AS: The inspiration could come from any aspect of life; often from the landscape, but it could equally be from the theatre, music, a fairground or a performance by the Cirque du Soleil.
AMc: How did your trip to India, organised by the Royal Watercolour Society, for 10 British artists to work alongside 10 Indian artists, affect your work?
AS: The Indian trip was very influential. The two groups worked very differently. The artists from the RWS worked out of doors in the true impressionist fashion; the Indians worked from their imagination on a very large scale, using the watercolour media appropriate to international standards. They are lucky in the sense that watercolour is taught in colleges for many years, while in England it is considered cute but irrelevant, amateurish. In India, and in Indian communities throughout the world, they receive a lot of support and achieve high prices for their works. I think we could learn from them about ambition and fearlessness.

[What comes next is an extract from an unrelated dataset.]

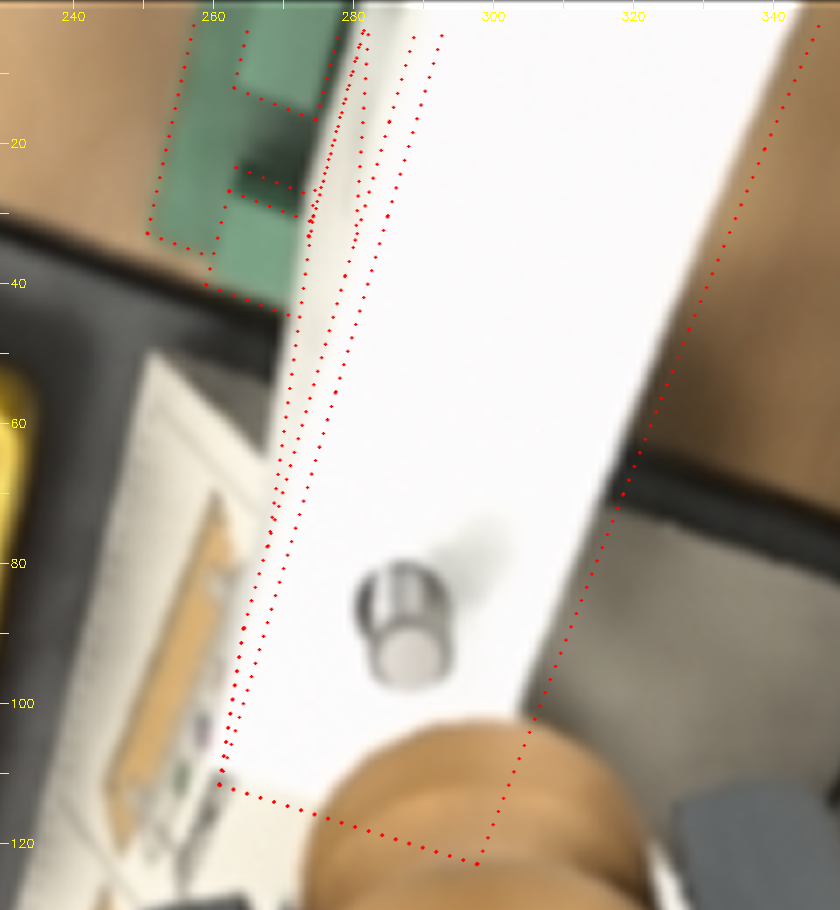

The purpose of this trip was to put together some group exhibitions in London and on the Isle of Wight, and then we showed at the Nehru Centre in central London. Then the centre asked me if I would like to mount a one-man show. It was curated by Mel Gooding in a very imaginative way. He did it on an experimental basis and he taught me not to use everything – just to use large paintings and sculpture. We covered the whole hall – at the time it was some garish Indian colours – in calico and it looked absolutely fantastic.

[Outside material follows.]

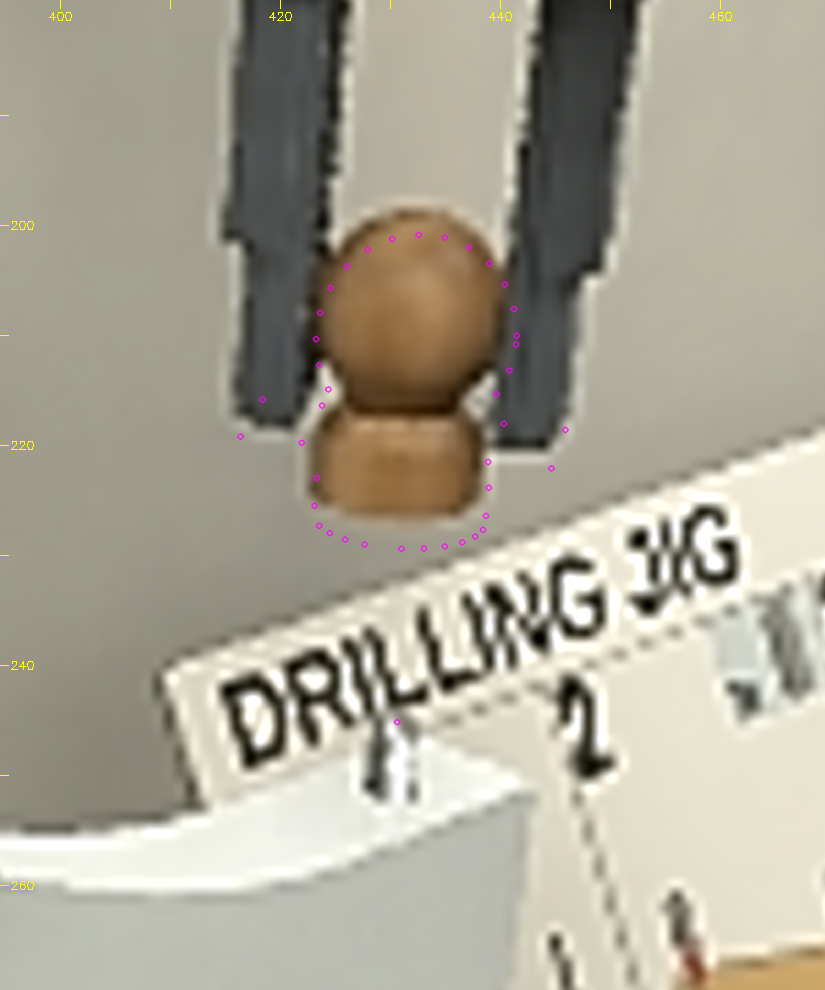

I had a recent retrospective at the Bradford Museum, Cartwright Hall, and it was very significant because I made a bamboo construction to go with the Indian paintings, to emulate the bamboo constructions that they use as scaffolding on buildings. They are just tied together with ropes, even on skyscrapers, and the women, who climb up carrying materials, often fall. This construction was in their honour, actually, because they are simply replaced afterwards. I used the sari material that these women wear and I bought it in the East End of London, in Brick Lane. I had a very warm response from the Indian and Pakistani communities in Bradford.
AMc: You are currently in the midst of producing your catalogue raisonné. When will this be complete? And why choose to do this now?
AS: I am producing an inventory of all the work that is in my studio at the moment, which includes experimental work, sketches and paintings. Sandra Higgins asked me to do this and she is curating a retrospective exhibition of this material. It is also timely to do this while I can still give relevant information on my work, as this is something that no one else could do.